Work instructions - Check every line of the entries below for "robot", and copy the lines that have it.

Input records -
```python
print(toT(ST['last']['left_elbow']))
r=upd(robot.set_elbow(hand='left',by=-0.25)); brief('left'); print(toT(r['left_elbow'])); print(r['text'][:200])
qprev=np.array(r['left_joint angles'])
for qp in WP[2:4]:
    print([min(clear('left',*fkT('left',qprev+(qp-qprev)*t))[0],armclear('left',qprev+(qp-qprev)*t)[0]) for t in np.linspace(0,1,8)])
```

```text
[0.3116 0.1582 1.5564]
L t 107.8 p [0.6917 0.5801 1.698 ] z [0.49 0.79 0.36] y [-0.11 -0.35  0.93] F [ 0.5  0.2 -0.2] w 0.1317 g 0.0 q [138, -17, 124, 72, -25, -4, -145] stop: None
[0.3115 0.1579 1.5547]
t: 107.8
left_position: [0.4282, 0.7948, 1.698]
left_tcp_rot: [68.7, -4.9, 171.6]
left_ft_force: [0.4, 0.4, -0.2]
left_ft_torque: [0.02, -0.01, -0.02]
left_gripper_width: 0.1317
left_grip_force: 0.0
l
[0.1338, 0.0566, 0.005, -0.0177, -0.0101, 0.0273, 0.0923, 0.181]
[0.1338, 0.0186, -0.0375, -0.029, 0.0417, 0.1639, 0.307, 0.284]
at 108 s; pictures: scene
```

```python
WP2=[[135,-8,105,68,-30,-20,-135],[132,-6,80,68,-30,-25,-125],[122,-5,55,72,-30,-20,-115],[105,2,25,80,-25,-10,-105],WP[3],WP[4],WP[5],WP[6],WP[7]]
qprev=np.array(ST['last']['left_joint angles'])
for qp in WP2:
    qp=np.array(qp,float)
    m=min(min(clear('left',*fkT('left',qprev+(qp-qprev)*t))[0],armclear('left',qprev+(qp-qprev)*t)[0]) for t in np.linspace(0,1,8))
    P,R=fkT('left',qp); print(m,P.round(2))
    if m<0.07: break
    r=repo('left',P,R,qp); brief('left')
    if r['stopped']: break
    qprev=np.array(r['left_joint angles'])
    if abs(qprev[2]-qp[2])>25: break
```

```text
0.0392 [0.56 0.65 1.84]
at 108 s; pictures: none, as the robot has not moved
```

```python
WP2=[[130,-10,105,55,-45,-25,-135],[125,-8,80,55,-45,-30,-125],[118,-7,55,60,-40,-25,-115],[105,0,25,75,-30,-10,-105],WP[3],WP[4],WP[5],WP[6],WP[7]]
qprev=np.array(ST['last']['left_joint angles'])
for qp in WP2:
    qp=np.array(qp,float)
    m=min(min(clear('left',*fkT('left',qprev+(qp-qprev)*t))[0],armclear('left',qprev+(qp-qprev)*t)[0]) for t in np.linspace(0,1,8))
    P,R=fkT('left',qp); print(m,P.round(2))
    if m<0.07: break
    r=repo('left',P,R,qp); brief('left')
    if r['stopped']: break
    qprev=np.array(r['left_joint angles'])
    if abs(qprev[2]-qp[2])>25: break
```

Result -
r=upd(robot.set_elbow(hand='left',by=-0.25)); brief('left'); print(toT(r['left_elbow'])); print(r['text'][:200])
at 108 s; pictures: none, as the robot has not moved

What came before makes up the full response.